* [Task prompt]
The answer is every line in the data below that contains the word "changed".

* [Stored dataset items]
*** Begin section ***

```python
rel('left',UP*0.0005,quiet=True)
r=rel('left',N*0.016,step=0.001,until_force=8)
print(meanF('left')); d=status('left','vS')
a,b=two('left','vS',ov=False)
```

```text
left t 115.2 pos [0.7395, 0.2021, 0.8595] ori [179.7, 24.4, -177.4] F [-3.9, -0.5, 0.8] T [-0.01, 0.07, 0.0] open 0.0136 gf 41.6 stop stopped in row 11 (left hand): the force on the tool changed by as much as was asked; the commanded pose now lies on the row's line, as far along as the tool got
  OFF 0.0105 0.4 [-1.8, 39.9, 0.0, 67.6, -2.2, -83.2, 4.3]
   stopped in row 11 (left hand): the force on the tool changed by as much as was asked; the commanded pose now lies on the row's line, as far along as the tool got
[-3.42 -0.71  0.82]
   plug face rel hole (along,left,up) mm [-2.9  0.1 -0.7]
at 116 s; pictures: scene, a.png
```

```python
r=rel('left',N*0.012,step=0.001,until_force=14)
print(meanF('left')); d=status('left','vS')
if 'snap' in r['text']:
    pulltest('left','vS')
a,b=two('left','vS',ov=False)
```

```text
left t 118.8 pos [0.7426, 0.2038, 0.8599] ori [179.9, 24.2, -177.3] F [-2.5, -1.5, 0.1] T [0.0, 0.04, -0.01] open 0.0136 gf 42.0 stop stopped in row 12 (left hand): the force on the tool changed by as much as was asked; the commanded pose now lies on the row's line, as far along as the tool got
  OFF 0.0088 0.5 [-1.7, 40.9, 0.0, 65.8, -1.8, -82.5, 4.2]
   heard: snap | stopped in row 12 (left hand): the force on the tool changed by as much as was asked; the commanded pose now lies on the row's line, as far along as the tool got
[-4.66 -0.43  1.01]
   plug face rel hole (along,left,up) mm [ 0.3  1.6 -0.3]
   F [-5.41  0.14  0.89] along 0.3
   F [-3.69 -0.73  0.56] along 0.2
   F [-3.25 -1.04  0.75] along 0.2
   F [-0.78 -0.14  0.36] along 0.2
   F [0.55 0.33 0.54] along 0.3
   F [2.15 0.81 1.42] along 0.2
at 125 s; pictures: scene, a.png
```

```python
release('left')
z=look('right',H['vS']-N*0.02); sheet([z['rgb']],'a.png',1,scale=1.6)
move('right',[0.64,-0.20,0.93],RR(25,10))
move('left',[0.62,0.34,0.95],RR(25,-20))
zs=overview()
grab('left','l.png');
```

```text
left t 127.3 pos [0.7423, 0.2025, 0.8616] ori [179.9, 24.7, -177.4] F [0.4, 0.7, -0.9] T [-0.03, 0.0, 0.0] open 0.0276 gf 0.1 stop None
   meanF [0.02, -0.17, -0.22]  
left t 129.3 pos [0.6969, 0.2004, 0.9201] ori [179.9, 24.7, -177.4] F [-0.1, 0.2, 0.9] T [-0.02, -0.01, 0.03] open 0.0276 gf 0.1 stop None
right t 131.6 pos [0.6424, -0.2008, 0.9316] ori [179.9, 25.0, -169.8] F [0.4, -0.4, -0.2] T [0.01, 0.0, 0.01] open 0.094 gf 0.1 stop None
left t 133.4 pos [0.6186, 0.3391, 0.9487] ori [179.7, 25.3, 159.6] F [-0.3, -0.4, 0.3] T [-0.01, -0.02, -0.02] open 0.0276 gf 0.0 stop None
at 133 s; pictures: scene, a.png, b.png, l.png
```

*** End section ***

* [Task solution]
left t 115.2 pos [0.7395, 0.2021, 0.8595] ori [179.7, 24.4, -177.4] F [-3.9, -0.5, 0.8] T [-0.01, 0.07, 0.0] open 0.0136 gf 41.6 stop stopped in row 11 (left hand): the force on the tool changed by as much as was asked; the commanded pose now lies on the row's line, as far along as the tool got
   stopped in row 11 (left hand): the force on the tool changed by as much as was asked; the commanded pose now lies on the row's line, as far along as the tool got
left t 118.8 pos [0.7426, 0.2038, 0.8599] ori [179.9, 24.2, -177.3] F [-2.5, -1.5, 0.1] T [0.0, 0.04, -0.01] open 0.0136 gf 42.0 stop stopped in row 12 (left hand): the force on the tool changed by as much as was asked; the commanded pose now lies on the row's line, as far along as the tool got
   heard: snap | stopped in row 12 (left hand): the force on the tool changed by as much as was asked; the commanded pose now lies on the row's line, as far along as the tool got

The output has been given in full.